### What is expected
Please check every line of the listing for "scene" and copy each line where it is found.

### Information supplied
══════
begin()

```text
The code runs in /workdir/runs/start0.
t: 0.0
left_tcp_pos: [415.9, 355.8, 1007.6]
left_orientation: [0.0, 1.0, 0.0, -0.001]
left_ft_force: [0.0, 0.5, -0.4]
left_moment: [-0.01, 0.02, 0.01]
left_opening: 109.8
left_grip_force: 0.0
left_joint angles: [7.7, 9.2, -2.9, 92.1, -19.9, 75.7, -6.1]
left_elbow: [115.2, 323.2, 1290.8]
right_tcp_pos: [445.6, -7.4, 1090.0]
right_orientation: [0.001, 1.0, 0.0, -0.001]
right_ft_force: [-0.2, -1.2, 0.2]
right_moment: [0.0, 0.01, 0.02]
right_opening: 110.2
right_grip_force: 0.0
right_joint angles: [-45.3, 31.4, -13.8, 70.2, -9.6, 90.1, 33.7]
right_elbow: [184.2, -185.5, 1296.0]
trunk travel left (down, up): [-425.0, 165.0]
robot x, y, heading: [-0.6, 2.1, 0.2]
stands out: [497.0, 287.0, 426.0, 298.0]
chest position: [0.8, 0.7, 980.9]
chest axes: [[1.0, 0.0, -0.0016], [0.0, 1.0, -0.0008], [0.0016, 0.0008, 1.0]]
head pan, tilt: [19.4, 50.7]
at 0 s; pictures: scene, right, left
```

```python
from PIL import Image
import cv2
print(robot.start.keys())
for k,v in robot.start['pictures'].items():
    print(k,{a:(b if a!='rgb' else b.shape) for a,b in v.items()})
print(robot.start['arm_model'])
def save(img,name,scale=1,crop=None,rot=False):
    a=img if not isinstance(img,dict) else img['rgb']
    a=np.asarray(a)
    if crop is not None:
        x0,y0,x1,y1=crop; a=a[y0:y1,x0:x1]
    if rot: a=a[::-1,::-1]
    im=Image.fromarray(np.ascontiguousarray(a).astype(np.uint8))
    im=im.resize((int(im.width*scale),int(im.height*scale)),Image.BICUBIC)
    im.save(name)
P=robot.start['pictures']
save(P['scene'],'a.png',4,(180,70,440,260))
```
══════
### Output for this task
at 0 s; pictures: scene, right, left
save(P['scene'],'a.png',4,(180,70,440,260))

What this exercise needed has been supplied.